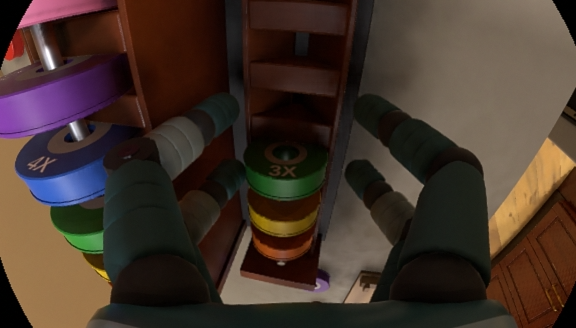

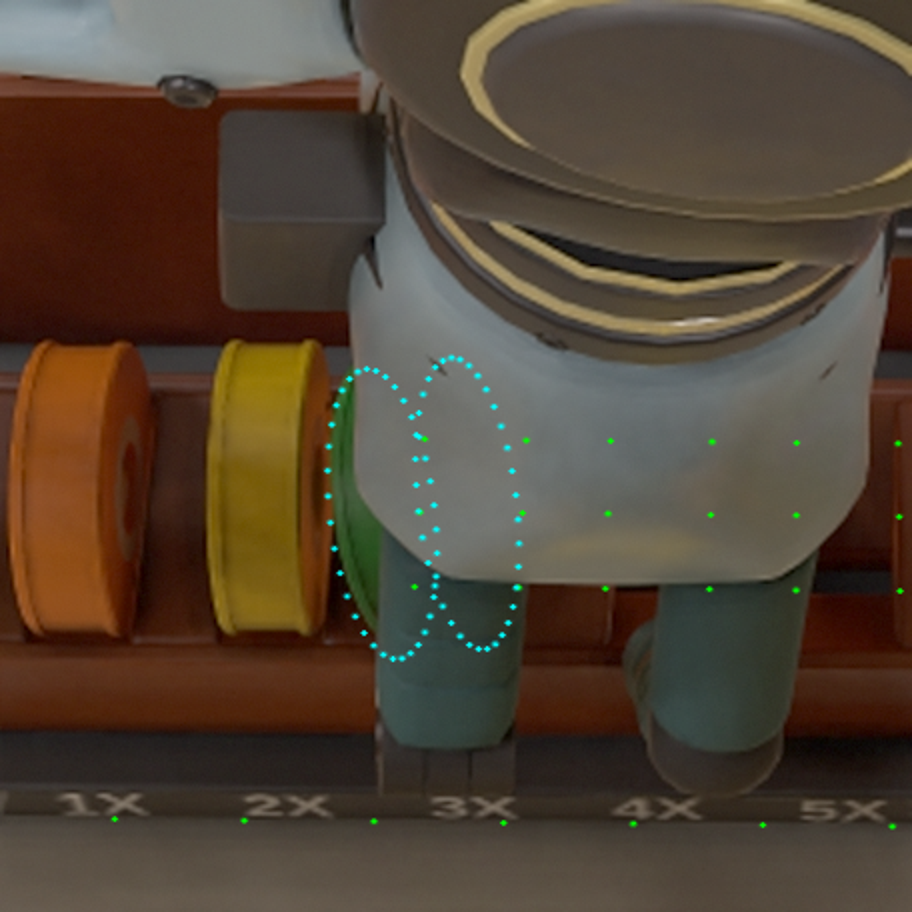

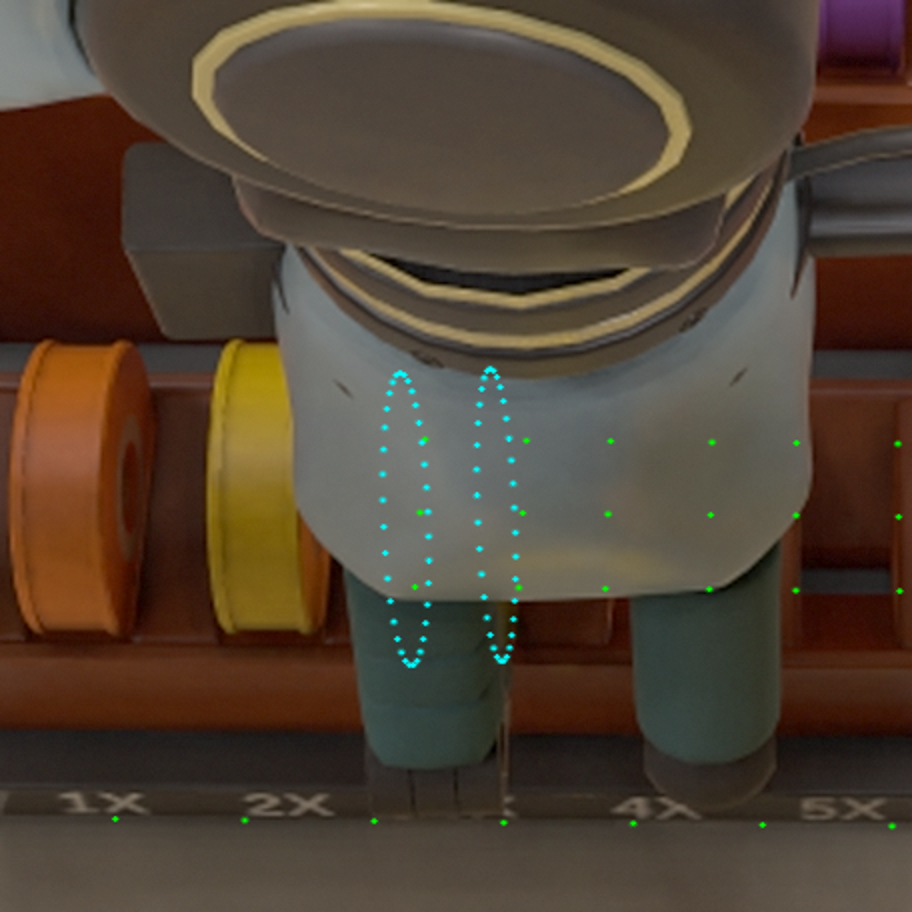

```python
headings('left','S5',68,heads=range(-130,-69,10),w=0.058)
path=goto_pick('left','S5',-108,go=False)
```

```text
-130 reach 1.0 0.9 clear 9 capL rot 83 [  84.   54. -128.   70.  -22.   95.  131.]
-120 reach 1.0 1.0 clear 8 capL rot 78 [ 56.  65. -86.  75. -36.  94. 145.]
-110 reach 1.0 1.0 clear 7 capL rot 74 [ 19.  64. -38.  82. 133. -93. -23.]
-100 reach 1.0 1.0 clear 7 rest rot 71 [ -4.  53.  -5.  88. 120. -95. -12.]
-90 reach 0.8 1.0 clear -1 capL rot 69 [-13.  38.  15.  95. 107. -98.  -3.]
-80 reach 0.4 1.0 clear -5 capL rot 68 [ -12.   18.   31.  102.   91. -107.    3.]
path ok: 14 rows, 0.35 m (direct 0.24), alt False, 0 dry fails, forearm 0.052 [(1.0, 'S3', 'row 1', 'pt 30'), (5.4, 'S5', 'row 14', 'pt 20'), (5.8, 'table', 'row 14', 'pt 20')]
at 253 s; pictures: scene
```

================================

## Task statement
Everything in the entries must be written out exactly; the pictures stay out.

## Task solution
```python
headings('left','S5',68,heads=range(-130,-69,10),w=0.058)
path=goto_pick('left','S5',-108,go=False)
```

```text
-130 reach 1.0 0.9 clear 9 capL rot 83 [  84.   54. -128.   70.  -22.   95.  131.]
-120 reach 1.0 1.0 clear 8 capL rot 78 [ 56.  65. -86.  75. -36.  94. 145.]
-110 reach 1.0 1.0 clear 7 capL rot 74 [ 19.  64. -38.  82. 133. -93. -23.]
-100 reach 1.0 1.0 clear 7 rest rot 71 [ -4.  53.  -5.  88. 120. -95. -12.]
-90 reach 0.8 1.0 clear -1 capL rot 69 [-13.  38.  15.  95. 107. -98.  -3.]
-80 reach 0.4 1.0 clear -5 capL rot 68 [ -12.   18.   31.  102.   91. -107.    3.]
path ok: 14 rows, 0.35 m (direct 0.24), alt False, 0 dry fails, forearm 0.052 [(1.0, 'S3', 'row 1', 'pt 30'), (5.4, 'S5', 'row 14', 'pt 20'), (5.8, 'table', 'row 14', 'pt 20')]
at 253 s; pictures: scene
```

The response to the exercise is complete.